As we move toward a post-pandemic world, I've been suggesting regularly that almost every business will be best served by an approach that focuses on two critical ideas -- the first of which is simplification. It's imperative, especially now, that getting a few critical things really right and delivering consistently and successfully on those crucial needs for everyone will be far more important than trying to do too many things all at once. It's not how much you do; it's how well you do what you do.
Resisting the temptation to get right back to firing on all four-to-eight cylinders and trying to immediately do every last thing that you used to do for your clients and customers is going to be a tough challenge, and one that's essential to overcome. Your customers will understand (whether they admit it or not), your team will appreciate your willingness to be just a little reasonable, so they don't burn out a few weeks after they return, and your products and services won't suffer a bit.
In fact, you and everyone else may discover that the new, quicker, cleaner, and more streamlined offerings make sense for all concerned. We may finally be on the cusp of dumping glitz and wretched excess right along with Trump and the Kardashians. A modest dose of simplicity and decency -- a little respect for all concerned -- and attention to the everyday details rather than attention for its own sake might rid us of the dirt and dreck we've all had to wallow in for the past four years.
The second constraint, and another slightly counterintuitive idea when the whole world's in a hurry to get "back" to the new normal, is to slow down. Look before you leap; take your time. This is not a sprint. In fact, we hope for every business's sake that this is a marathon -- and it's clear that no one gets to heaven in one night. Under uncertain circumstances, as all the great Marines will tell you, "slow is smooth, and smooth is fast." We're all in a huge hurry to put this whole political, social, medical, and economic debacle behind us and to get a leader who can safely and sanely help us get to the other side, but sheer speed isn't helpful if you're on the wrong path.
This is no time for moon shots and hail marys. Nor is it a time for radical changes or reinvention. Frankly, it's not even clear that anyone can say with certainty where we're headed and when we'll get there.
We're living right now through one of the most obvious examples of how speed can kill. Restaurants across the country had been holding their breath and bumbling along for months (a staggering number have already closed for good) when they finally got the green light to start to safely reopen their indoor dining and seating. This triggered a ton of new booth and table construction, updated work and sanitation stations, HVAC enhancements and air filters, and lots and lots of other essential and expensive upgrades.
Then the second wave hit. Hard. In my home state of Illinois, Governor Pritzker changed his mind and abruptly shut everything down. The smart guys who hurried to get to the head of the pack don't look like heroes or wizards at the moment. And the prospect of additional assistance from any of branch of government (city, state, or federal) doesn't look too good. So, there's no simple salvation around the corner. Half a loaf never looks that attractive, but there are cooks, chefs, and restaurant owners all over Chicago regretting that they decided to run before they walked the first few steps on the way back. Now the way back looks a lot harder and longer.

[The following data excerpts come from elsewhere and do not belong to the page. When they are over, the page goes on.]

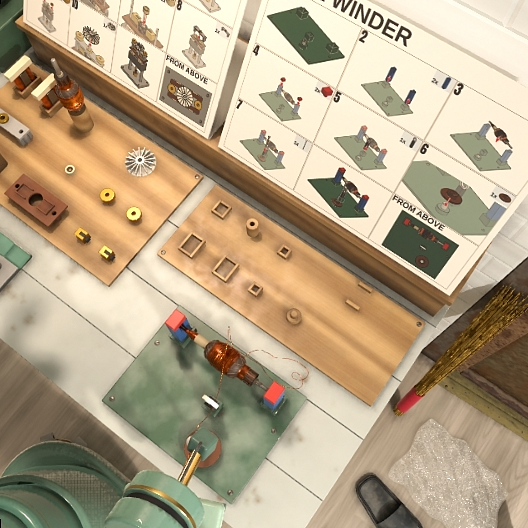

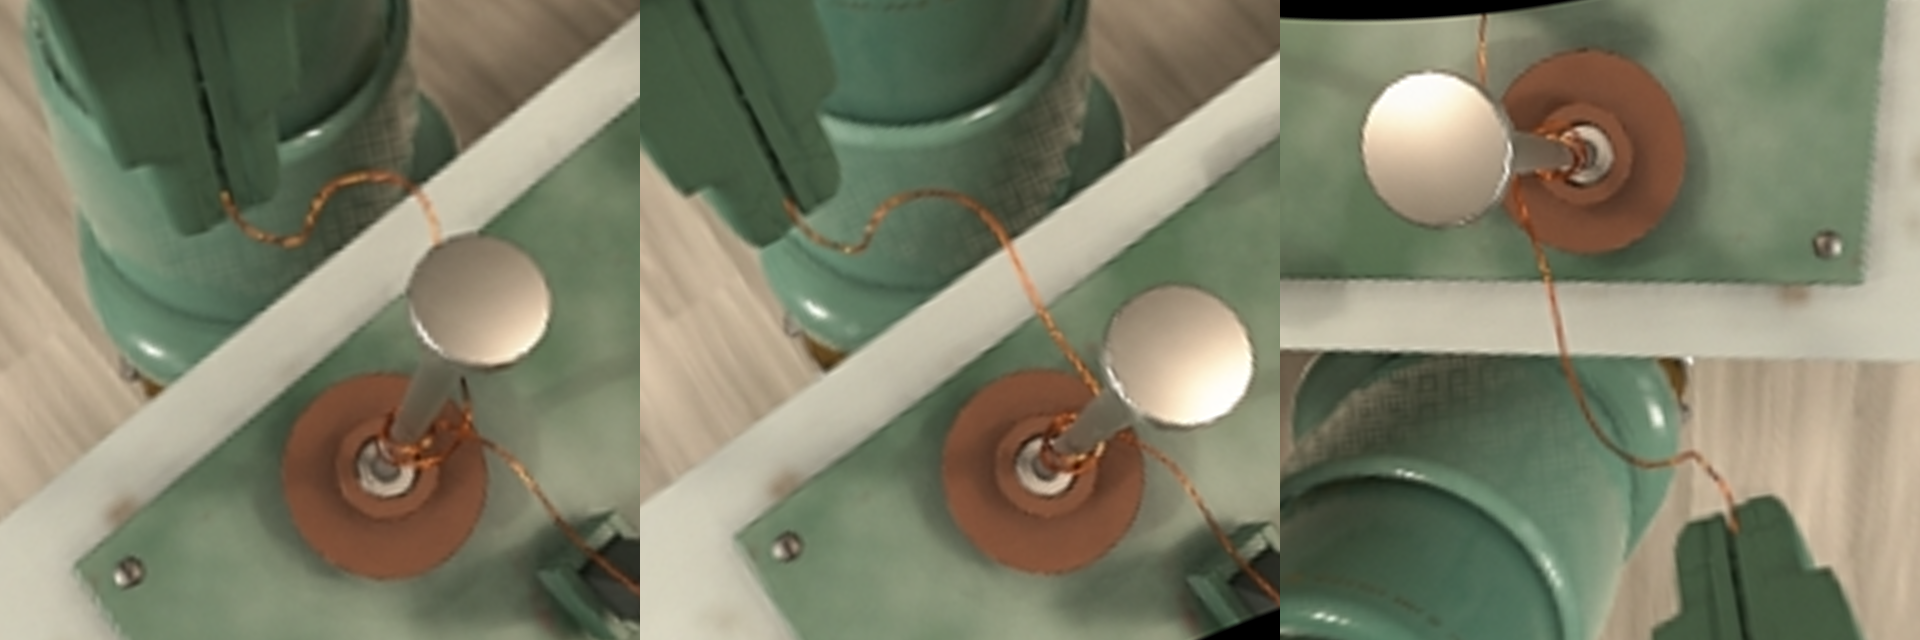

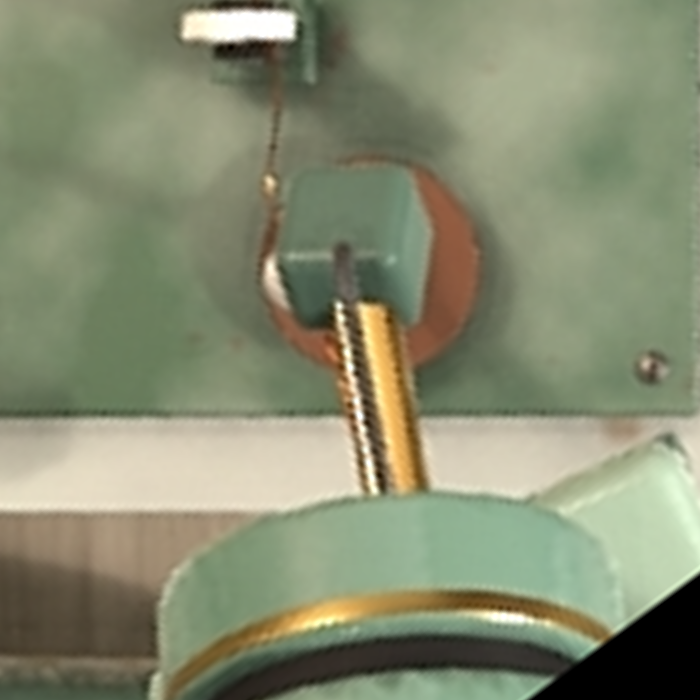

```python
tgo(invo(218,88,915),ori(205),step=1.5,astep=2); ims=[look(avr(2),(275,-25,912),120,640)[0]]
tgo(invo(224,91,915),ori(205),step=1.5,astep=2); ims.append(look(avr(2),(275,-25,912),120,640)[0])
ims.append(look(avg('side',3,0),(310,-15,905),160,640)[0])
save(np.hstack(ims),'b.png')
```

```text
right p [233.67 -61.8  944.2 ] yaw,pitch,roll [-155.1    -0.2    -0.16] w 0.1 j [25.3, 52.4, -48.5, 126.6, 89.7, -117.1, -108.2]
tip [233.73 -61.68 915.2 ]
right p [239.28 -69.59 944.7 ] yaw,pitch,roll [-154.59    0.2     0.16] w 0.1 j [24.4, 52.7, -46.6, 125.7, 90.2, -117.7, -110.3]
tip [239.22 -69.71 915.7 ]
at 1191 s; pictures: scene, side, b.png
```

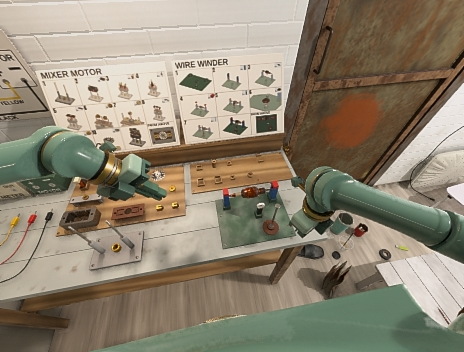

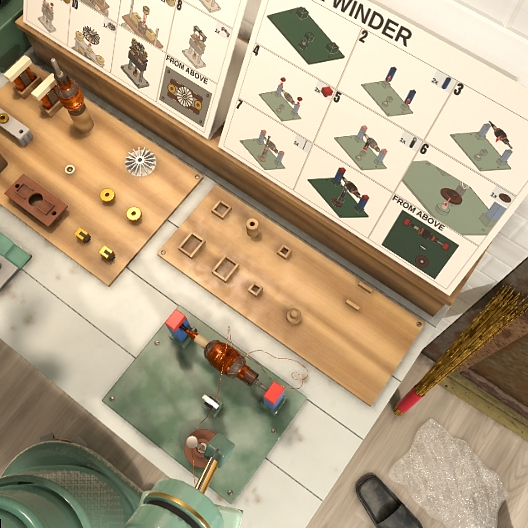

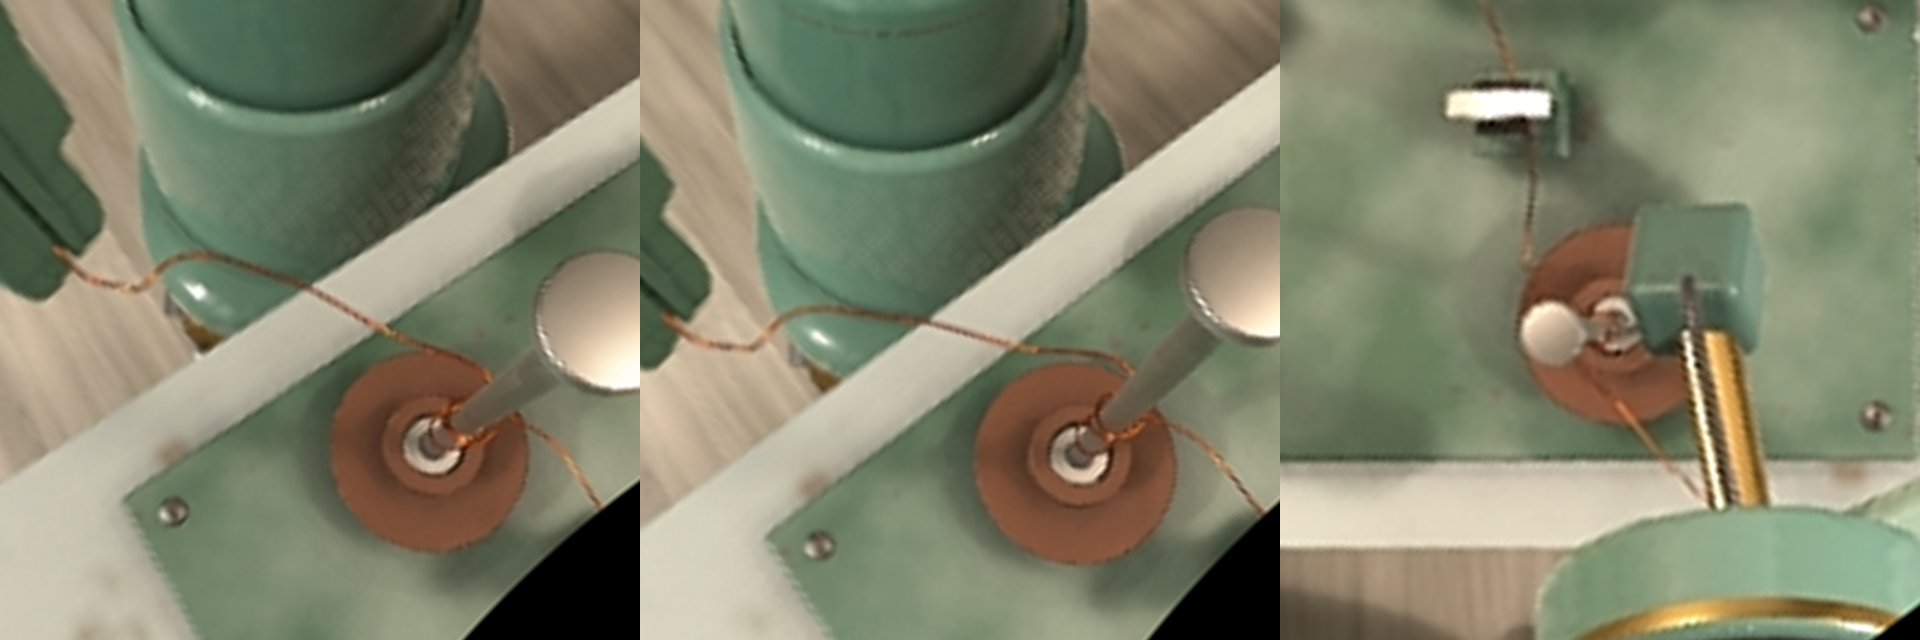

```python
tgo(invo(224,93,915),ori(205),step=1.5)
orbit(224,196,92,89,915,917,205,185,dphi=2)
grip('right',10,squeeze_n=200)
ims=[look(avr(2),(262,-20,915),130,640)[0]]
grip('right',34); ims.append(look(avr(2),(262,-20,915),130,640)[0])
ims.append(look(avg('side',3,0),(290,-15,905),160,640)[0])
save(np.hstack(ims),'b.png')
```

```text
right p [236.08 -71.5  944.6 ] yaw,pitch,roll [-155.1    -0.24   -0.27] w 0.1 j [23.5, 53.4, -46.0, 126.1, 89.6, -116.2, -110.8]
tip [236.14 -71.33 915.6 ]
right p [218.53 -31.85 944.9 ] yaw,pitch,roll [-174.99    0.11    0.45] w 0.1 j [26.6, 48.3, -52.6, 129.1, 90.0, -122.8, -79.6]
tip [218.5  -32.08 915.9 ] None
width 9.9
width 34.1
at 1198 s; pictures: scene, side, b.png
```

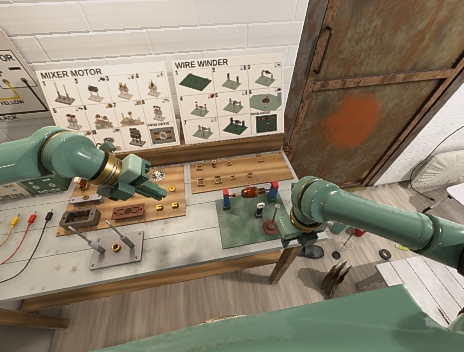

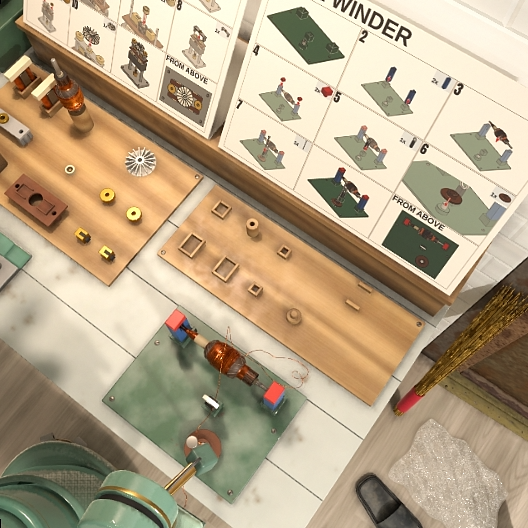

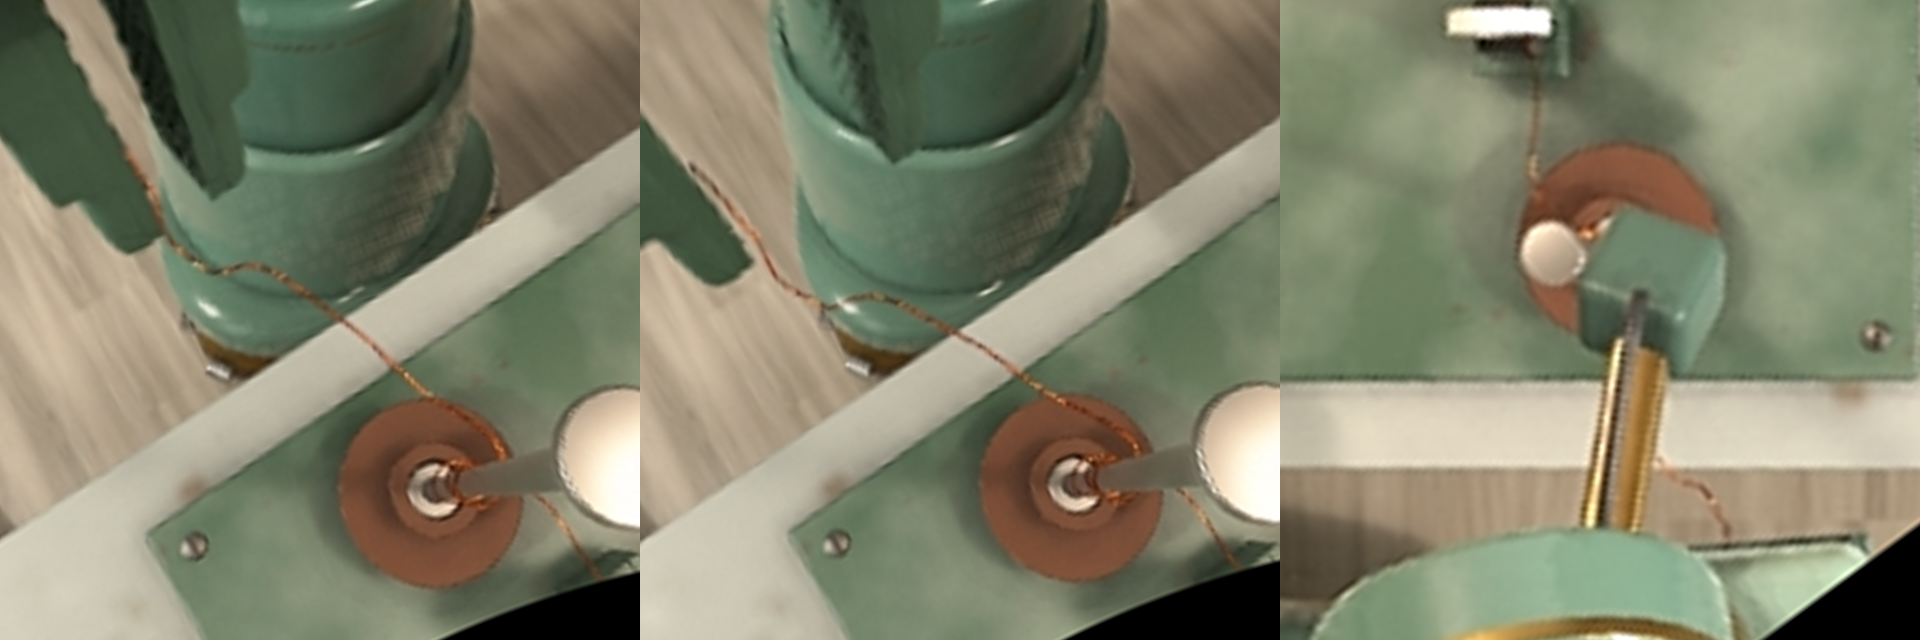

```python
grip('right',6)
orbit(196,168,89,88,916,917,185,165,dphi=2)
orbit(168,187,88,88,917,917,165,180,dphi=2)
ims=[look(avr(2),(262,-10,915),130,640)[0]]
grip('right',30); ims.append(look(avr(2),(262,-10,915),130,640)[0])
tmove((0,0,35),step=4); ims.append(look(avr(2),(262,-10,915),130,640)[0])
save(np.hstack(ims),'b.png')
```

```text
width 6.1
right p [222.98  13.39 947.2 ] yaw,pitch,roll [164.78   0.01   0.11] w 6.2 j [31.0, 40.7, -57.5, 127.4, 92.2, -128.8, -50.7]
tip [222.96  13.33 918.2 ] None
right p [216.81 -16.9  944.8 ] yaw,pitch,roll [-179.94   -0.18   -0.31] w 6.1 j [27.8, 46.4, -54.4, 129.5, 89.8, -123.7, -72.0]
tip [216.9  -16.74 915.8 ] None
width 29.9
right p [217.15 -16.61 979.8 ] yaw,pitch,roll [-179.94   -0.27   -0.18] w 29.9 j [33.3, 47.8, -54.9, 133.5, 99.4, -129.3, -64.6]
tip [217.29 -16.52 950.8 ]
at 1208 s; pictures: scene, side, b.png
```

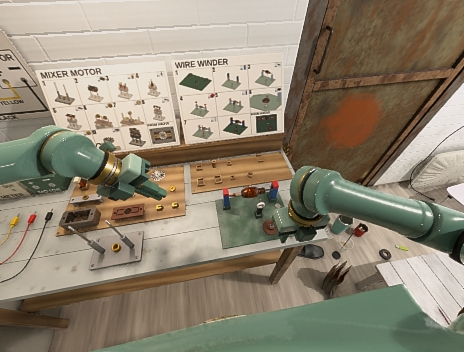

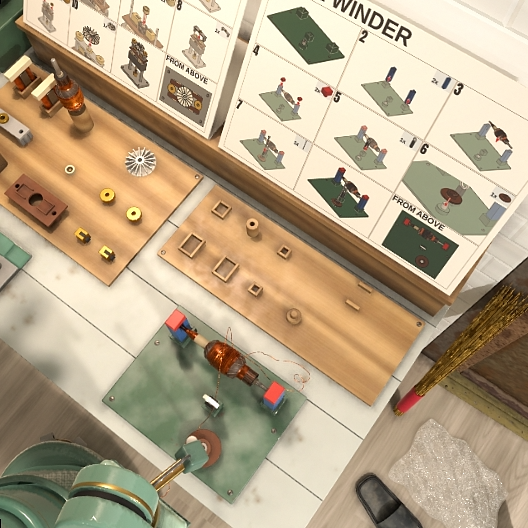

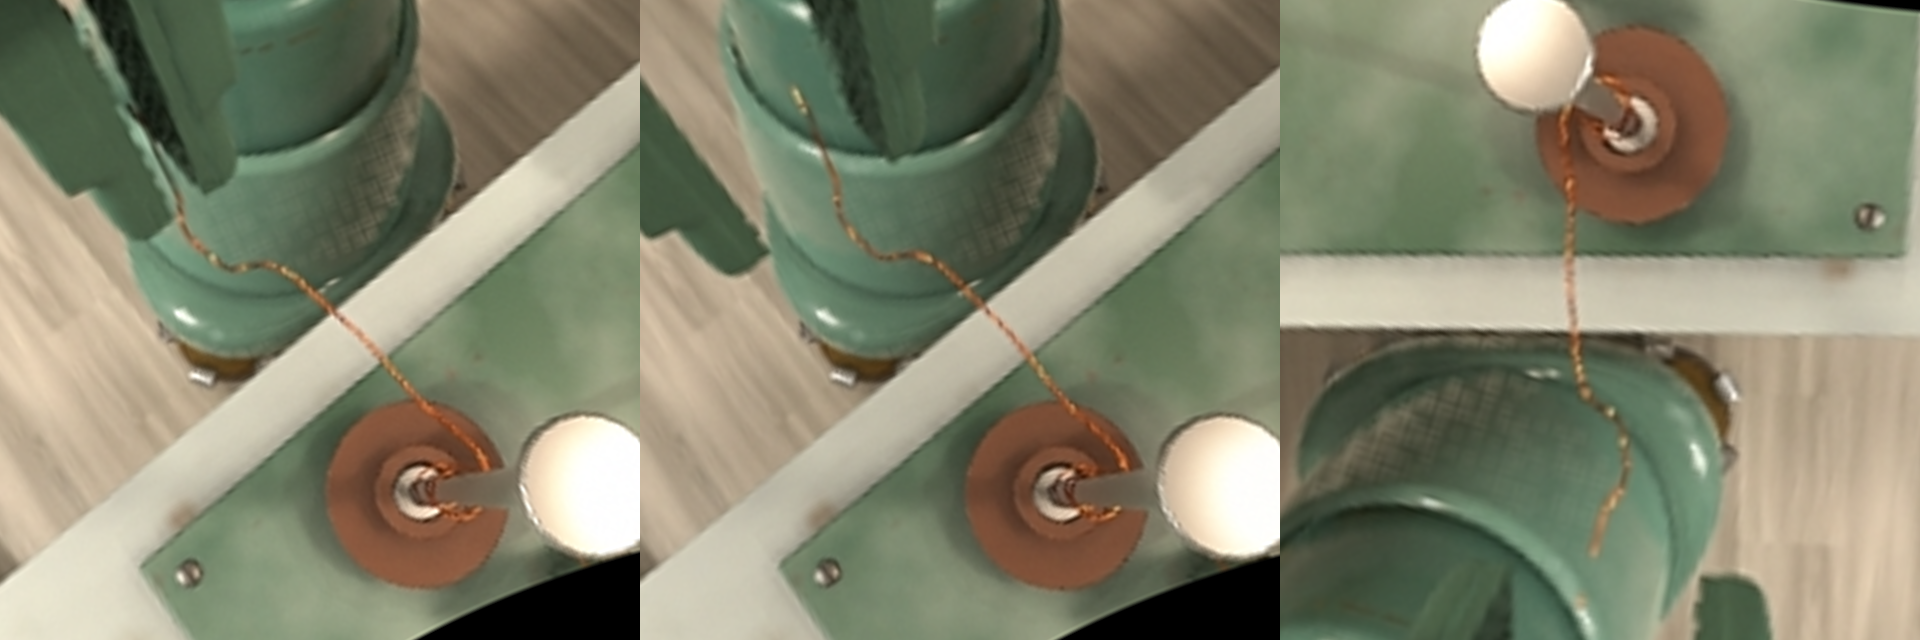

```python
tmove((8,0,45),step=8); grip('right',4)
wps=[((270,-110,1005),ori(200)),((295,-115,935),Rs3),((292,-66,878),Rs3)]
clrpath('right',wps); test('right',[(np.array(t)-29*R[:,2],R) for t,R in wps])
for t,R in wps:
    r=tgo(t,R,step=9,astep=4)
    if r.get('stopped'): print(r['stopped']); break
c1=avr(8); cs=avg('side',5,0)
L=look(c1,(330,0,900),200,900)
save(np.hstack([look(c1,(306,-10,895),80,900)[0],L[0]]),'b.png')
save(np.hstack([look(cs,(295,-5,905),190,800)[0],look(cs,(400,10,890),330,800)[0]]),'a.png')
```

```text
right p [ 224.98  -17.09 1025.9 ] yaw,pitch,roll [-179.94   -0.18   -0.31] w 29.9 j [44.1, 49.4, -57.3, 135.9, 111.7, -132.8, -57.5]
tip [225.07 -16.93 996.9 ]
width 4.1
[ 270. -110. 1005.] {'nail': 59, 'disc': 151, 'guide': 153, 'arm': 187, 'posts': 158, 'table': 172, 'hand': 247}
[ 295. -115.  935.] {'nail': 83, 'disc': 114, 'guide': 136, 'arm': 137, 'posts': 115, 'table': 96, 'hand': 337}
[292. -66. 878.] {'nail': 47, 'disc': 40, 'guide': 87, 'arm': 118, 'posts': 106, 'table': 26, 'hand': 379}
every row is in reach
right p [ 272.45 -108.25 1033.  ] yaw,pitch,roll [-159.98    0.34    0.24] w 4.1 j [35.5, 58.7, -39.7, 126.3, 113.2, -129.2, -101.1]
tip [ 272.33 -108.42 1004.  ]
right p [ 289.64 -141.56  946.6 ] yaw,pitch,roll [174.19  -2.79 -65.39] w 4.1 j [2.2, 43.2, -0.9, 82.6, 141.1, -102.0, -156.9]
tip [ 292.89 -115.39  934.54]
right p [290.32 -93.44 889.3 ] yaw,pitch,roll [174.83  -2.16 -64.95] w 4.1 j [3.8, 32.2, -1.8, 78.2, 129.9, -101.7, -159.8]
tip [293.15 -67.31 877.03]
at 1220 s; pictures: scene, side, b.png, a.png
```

However, if you've been smart enough to focus on (1) doing a few things really well and on (2) taking your time to get back up to speed, what else do you need to do to help make sure that you're on the way back for good? The simple answer is that you've got to slim down in another way. I call it "divide and conquer."
How you do things matters. When you do them matters. But maybe what you choose to do and what you don't do matters even more. Great entrepreneurs are editors, above all, and figuring out what not to do saves time and resources. Most important, it allows you to focus on the main chance -- what you're the best at -- and what can become your sustainable competitive advantage. The more of all the other stuff that you shuck and shed, the faster, more agile, and more effective your business will become. If you can't do something better, faster, or cheaper than the next five guys, then let them do it.
Hunker down now and do the hard work needed to set yourself apart from the pack and differentiate your products and services. Your edge could be along any of a number of dimensions -- customer mix, technology, access and availability, distribution and logistics, etc. The key is to pick your horse and go for the gold. And here's a hint: There isn't a company in the country that couldn't use a little pruning and slimming down. Sometimes it's a process improvement, sometimes you've got too many "so what" products in your mix, and sometimes, sadly, there are gonna be excess people that are the problem. But no one who does an honest search, analysis, and inventory ever comes up empty-handed.
So, sit yourself down, divide your business into its constituent parts, dump the things that don't make a real qualitative and quantitative difference to your customers, and then get out there and conquer the world.